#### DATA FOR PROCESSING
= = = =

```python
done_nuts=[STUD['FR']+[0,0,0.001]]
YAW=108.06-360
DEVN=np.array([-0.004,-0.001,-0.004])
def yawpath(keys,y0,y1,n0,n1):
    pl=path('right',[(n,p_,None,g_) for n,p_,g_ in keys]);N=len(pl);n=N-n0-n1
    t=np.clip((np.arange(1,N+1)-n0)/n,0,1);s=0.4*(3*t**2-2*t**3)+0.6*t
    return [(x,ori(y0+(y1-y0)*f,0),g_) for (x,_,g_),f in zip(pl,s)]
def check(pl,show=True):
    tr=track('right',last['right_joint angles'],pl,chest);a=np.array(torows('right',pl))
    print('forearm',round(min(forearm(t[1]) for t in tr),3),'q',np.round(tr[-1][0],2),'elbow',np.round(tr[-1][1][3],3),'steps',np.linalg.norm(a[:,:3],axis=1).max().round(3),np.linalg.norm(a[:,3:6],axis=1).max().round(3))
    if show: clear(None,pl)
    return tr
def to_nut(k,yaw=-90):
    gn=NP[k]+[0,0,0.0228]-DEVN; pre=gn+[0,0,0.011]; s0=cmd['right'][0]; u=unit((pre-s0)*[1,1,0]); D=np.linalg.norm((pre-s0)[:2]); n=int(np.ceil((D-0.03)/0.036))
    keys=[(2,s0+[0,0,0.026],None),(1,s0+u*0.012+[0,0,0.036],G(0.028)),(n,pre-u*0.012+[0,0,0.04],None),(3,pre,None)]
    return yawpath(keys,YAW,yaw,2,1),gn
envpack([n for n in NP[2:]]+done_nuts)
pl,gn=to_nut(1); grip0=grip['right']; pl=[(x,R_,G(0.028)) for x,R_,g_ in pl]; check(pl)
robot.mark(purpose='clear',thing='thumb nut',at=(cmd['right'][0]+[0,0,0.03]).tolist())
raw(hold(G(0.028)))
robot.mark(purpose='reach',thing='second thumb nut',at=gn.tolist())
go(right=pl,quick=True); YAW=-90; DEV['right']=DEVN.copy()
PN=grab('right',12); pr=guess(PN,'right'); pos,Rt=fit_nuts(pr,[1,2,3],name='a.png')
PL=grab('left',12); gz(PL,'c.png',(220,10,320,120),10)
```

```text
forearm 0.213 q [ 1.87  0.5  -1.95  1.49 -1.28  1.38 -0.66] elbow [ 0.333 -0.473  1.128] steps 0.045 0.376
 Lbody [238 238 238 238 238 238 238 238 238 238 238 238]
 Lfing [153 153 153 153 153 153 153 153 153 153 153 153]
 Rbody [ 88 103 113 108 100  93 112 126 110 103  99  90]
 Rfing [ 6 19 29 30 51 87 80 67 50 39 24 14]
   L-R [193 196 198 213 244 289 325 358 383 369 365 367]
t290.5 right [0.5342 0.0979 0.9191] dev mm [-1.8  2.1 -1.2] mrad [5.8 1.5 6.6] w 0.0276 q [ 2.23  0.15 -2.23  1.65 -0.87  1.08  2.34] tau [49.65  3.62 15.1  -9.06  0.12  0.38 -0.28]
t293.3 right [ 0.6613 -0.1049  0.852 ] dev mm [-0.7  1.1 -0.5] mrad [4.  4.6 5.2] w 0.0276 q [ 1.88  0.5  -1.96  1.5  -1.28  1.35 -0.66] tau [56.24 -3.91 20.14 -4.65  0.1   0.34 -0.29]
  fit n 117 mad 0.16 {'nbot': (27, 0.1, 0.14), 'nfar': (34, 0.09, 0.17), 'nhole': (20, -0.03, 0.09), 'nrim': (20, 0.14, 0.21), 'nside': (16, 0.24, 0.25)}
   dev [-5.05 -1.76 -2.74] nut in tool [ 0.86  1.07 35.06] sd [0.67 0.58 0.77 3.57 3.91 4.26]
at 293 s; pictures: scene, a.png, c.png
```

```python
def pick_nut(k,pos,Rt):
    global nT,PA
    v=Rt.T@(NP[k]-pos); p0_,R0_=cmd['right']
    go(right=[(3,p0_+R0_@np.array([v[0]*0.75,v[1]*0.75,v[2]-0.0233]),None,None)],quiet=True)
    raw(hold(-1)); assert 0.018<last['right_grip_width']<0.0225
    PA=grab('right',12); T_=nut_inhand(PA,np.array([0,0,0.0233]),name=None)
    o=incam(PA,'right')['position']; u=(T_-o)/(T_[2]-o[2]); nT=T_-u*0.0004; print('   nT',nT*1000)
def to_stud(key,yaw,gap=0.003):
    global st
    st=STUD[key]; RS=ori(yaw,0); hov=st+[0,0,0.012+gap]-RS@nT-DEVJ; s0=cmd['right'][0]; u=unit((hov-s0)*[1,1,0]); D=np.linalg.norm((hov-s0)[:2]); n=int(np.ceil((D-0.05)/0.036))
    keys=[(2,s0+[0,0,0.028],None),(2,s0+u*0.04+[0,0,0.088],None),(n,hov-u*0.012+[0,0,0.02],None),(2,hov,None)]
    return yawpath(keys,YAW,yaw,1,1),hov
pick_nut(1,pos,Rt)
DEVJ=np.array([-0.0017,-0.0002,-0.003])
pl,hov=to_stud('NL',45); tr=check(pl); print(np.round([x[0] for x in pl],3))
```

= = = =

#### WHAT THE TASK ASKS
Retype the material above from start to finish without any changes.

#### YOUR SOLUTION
```python
done_nuts=[STUD['FR']+[0,0,0.001]]
YAW=108.06-360
DEVN=np.array([-0.004,-0.001,-0.004])
def yawpath(keys,y0,y1,n0,n1):
    pl=path('right',[(n,p_,None,g_) for n,p_,g_ in keys]);N=len(pl);n=N-n0-n1
    t=np.clip((np.arange(1,N+1)-n0)/n,0,1);s=0.4*(3*t**2-2*t**3)+0.6*t
    return [(x,ori(y0+(y1-y0)*f,0),g_) for (x,_,g_),f in zip(pl,s)]
def check(pl,show=True):
    tr=track('right',last['right_joint angles'],pl,chest);a=np.array(torows('right',pl))
    print('forearm',round(min(forearm(t[1]) for t in tr),3),'q',np.round(tr[-1][0],2),'elbow',np.round(tr[-1][1][3],3),'steps',np.linalg.norm(a[:,:3],axis=1).max().round(3),np.linalg.norm(a[:,3:6],axis=1).max().round(3))
    if show: clear(None,pl)
    return tr
def to_nut(k,yaw=-90):
    gn=NP[k]+[0,0,0.0228]-DEVN; pre=gn+[0,0,0.011]; s0=cmd['right'][0]; u=unit((pre-s0)*[1,1,0]); D=np.linalg.norm((pre-s0)[:2]); n=int(np.ceil((D-0.03)/0.036))
    keys=[(2,s0+[0,0,0.026],None),(1,s0+u*0.012+[0,0,0.036],G(0.028)),(n,pre-u*0.012+[0,0,0.04],None),(3,pre,None)]
    return yawpath(keys,YAW,yaw,2,1),gn
envpack([n for n in NP[2:]]+done_nuts)
pl,gn=to_nut(1); grip0=grip['right']; pl=[(x,R_,G(0.028)) for x,R_,g_ in pl]; check(pl)
robot.mark(purpose='clear',thing='thumb nut',at=(cmd['right'][0]+[0,0,0.03]).tolist())
raw(hold(G(0.028)))
robot.mark(purpose='reach',thing='second thumb nut',at=gn.tolist())
go(right=pl,quick=True); YAW=-90; DEV['right']=DEVN.copy()
PN=grab('right',12); pr=guess(PN,'right'); pos,Rt=fit_nuts(pr,[1,2,3],name='a.png')
PL=grab('left',12); gz(PL,'c.png',(220,10,320,120),10)
```

```text
forearm 0.213 q [ 1.87  0.5  -1.95  1.49 -1.28  1.38 -0.66] elbow [ 0.333 -0.473  1.128] steps 0.045 0.376
 Lbody [238 238 238 238 238 238 238 238 238 238 238 238]
 Lfing [153 153 153 153 153 153 153 153 153 153 153 153]
 Rbody [ 88 103 113 108 100  93 112 126 110 103  99  90]
 Rfing [ 6 19 29 30 51 87 80 67 50 39 24 14]
   L-R [193 196 198 213 244 289 325 358 383 369 365 367]
t290.5 right [0.5342 0.0979 0.9191] dev mm [-1.8  2.1 -1.2] mrad [5.8 1.5 6.6] w 0.0276 q [ 2.23  0.15 -2.23  1.65 -0.87  1.08  2.34] tau [49.65  3.62 15.1  -9.06  0.12  0.38 -0.28]
t293.3 right [ 0.6613 -0.1049  0.852 ] dev mm [-0.7  1.1 -0.5] mrad [4.  4.6 5.2] w 0.0276 q [ 1.88  0.5  -1.96  1.5  -1.28  1.35 -0.66] tau [56.24 -3.91 20.14 -4.65  0.1   0.34 -0.29]
  fit n 117 mad 0.16 {'nbot': (27, 0.1, 0.14), 'nfar': (34, 0.09, 0.17), 'nhole': (20, -0.03, 0.09), 'nrim': (20, 0.14, 0.21), 'nside': (16, 0.24, 0.25)}
   dev [-5.05 -1.76 -2.74] nut in tool [ 0.86  1.07 35.06] sd [0.67 0.58 0.77 3.57 3.91 4.26]
at 293 s; pictures: scene, a.png, c.png
```

```python
def pick_nut(k,pos,Rt):
    global nT,PA
    v=Rt.T@(NP[k]-pos); p0_,R0_=cmd['right']
    go(right=[(3,p0_+R0_@np.array([v[0]*0.75,v[1]*0.75,v[2]-0.0233]),None,None)],quiet=True)
    raw(hold(-1)); assert 0.018<last['right_grip_width']<0.0225
    PA=grab('right',12); T_=nut_inhand(PA,np.array([0,0,0.0233]),name=None)
    o=incam(PA,'right')['position']; u=(T_-o)/(T_[2]-o[2]); nT=T_-u*0.0004; print('   nT',nT*1000)
def to_stud(key,yaw,gap=0.003):
    global st
    st=STUD[key]; RS=ori(yaw,0); hov=st+[0,0,0.012+gap]-RS@nT-DEVJ; s0=cmd['right'][0]; u=unit((hov-s0)*[1,1,0]); D=np.linalg.norm((hov-s0)[:2]); n=int(np.ceil((D-0.05)/0.036))
    keys=[(2,s0+[0,0,0.028],None),(2,s0+u*0.04+[0,0,0.088],None),(n,hov-u*0.012+[0,0,0.02],None),(2,hov,None)]
    return yawpath(keys,YAW,yaw,1,1),hov
pick_nut(1,pos,Rt)
DEVJ=np.array([-0.0017,-0.0002,-0.003])
pl,hov=to_stud('NL',45); tr=check(pl); print(np.round([x[0] for x in pl],3))
```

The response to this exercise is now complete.